Моральная проблема. Дождавшись автобуса, Уайт плюхается на ближайшее к входу сиденье. «Может, я и перегнул палку», — обдумывает он состоявшийся разговор. Теология опирается на давно устаревшие научные теории, это признает даже он, истый католик. Столетиями врачи утверждали, что смерть наступает, когда останавливается сердце и прекращается дыхание. Но они ошибались. Смерть наступает тремя–пятью минутами позже, когда умирает мозг. Иногда смерть мозга опережает смерть организма — например, если жизнь тела поддерживается аппаратами. Сквозь матовое стекло Уайт смотрел на плывущие мимо унылые улицы. В эти самые минуты у него в больнице девушка, красавица и умница, пианистка всего 18 лет от роду, — погибает без донорской почки. А Уайту нечего ей предложить. Он не мог бы взять почку у коматозного или парализованного донора с той же группой крови, даже если бы нашел такого.

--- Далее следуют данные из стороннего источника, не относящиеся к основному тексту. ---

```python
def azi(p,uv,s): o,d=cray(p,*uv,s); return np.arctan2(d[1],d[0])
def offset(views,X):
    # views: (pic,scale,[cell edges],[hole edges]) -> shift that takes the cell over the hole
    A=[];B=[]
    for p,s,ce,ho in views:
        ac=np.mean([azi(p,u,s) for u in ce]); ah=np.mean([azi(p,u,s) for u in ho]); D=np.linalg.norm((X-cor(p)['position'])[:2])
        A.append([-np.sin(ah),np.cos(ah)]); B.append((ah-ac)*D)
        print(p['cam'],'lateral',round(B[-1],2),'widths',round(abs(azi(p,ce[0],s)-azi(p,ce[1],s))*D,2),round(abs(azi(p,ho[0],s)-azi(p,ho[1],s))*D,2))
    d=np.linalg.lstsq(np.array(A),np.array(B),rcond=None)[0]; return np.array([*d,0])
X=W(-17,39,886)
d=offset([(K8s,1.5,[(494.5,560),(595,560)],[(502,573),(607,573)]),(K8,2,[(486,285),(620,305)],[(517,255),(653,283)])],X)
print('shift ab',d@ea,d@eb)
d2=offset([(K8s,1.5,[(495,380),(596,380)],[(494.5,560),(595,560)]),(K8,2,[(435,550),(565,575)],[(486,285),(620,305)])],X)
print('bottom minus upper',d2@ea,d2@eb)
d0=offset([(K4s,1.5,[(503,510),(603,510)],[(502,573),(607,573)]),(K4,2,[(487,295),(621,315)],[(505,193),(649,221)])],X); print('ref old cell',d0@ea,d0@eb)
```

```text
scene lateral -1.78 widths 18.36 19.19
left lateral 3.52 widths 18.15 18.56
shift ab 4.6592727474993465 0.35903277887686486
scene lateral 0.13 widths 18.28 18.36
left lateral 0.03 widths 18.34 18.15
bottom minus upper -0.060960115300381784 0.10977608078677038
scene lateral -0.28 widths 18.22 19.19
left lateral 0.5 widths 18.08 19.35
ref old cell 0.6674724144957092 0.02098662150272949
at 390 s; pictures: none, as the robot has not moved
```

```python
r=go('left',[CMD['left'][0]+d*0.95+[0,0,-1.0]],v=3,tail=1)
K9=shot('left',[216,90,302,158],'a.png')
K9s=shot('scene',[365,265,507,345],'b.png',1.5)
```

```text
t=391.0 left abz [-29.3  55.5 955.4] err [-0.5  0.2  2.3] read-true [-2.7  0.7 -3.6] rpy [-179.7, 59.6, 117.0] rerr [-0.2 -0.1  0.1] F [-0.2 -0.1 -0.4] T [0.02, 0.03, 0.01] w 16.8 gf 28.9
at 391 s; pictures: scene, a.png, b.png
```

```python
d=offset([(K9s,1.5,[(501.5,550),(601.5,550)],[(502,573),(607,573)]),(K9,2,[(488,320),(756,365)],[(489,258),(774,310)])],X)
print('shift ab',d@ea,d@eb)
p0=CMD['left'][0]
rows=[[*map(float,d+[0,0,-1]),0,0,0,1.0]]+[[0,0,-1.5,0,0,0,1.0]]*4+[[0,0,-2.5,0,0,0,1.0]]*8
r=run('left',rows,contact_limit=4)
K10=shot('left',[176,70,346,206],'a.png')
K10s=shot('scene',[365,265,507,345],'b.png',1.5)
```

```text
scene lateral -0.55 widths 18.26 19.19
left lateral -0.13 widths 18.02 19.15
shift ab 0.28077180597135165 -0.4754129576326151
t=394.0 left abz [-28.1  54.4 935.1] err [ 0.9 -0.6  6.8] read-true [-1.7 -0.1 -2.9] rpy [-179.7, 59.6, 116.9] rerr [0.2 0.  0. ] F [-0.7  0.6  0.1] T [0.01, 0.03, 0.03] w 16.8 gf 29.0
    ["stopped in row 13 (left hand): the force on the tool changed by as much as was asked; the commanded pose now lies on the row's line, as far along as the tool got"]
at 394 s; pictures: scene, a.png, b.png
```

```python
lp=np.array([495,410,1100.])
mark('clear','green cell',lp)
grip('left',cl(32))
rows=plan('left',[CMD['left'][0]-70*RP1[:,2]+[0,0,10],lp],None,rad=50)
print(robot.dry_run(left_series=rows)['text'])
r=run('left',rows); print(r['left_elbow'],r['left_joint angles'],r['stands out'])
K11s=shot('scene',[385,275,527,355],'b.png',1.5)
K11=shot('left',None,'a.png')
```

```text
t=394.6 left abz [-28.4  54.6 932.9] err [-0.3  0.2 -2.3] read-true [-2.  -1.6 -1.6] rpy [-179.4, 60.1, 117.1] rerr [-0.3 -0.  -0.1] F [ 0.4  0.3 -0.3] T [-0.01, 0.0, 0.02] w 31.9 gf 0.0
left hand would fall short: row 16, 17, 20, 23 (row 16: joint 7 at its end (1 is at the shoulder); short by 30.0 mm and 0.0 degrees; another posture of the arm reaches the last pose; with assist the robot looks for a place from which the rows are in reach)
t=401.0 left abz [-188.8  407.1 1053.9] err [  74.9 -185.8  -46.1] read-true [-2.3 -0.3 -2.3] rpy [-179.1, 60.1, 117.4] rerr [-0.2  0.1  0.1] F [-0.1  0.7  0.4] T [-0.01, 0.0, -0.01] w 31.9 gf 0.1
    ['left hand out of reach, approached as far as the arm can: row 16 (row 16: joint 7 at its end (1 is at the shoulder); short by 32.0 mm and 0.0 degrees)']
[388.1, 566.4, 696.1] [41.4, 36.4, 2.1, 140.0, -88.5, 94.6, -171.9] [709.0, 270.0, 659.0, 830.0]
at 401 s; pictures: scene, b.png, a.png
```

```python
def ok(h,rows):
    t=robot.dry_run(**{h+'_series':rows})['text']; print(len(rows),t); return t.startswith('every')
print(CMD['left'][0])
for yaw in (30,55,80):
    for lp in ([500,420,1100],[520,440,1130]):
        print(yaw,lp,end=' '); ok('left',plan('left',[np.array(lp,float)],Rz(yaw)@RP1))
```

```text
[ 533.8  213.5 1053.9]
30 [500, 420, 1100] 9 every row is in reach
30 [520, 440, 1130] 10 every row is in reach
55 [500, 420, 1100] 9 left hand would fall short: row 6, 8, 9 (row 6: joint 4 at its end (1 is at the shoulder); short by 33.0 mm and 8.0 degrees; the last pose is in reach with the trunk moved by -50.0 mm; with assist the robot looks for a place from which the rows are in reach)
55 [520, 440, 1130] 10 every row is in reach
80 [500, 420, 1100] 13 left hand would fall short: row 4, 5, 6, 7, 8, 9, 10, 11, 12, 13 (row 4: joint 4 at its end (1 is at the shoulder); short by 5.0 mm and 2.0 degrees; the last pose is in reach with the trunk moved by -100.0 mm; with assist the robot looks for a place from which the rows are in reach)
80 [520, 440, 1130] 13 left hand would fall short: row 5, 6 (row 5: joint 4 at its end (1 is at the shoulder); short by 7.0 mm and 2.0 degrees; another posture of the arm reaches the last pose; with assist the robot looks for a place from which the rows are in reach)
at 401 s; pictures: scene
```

Это он и сообщил Фаллачи. Ни законы, ни религия не поспевают за развитием науки. И тогда она задала вопрос, больше прочих смутивший Уайта: «То есть, по-вашему, само понятие жизни нужно пересмотреть?»
Да, ответил Уайт. Решительно и безоговорочно да. Смерть — это умерший мозг. А работающий мозг жив. Как выразиться еще яснее? Если отрезать человеку руки и ноги, язык — именно то, что он сделал с Либби, — даже тогда, с незрячими глазами, новыми легкими и новым сердцем, он останется той же личностью. «Но, — продолжил Уайт, — если я отберу ваш мозг, от вас не останется ничего». Он говорил это прежде Морису Албину, Хавьеру Вердуре, своей жене Патрисии; он заводил этот разговор даже с теологами и со своим приходским священником церкви Пресвятой Девы. «Что такое душа?» — этот вопрос Уайт задает себе всякий раз, когда держит на ладонях бесформенный комок студня и нервов, такой неприглядный. Совсем не об этом думали русские, когда сравнивали мозг гения и дурака. Под микроскопом все ткани одинаковы — и все-таки там живет что-то особенное, уникальное и странное, необузданное, индивидуальное. «Душа, — ответил Уайт Ориане Фаллачи, — живет в мозге».
И Фаллачи задала последний, бронебойный вопрос: «Значит ли это, что у обезьяны тоже есть душа, как и у нас с вами?»
«Нет», — ответил Уайт. У обезьяны — нет. И на этом они закончили беседу.
На своей остановке Уайт встал и двинулся по проходу к дверям. «Доброй ночи, док», — приветливо кивнул ему водитель.
«Доброй ночи», — улыбнулся в ответ Уайт. В конце концов, о чем тут волноваться? У красивой молодой женщины язык подвешен не хуже, чем у него, и это ему даже понравилось. Придется попробовать на вкус настоящую известность, вот и все. Какой в этом вред? Уайт заходит домой и собирается ужинать, как и прошлым вечером. А красивая молодая женщина, как и прошлым вечером, заходит в гостиничный номер и садится писать статью.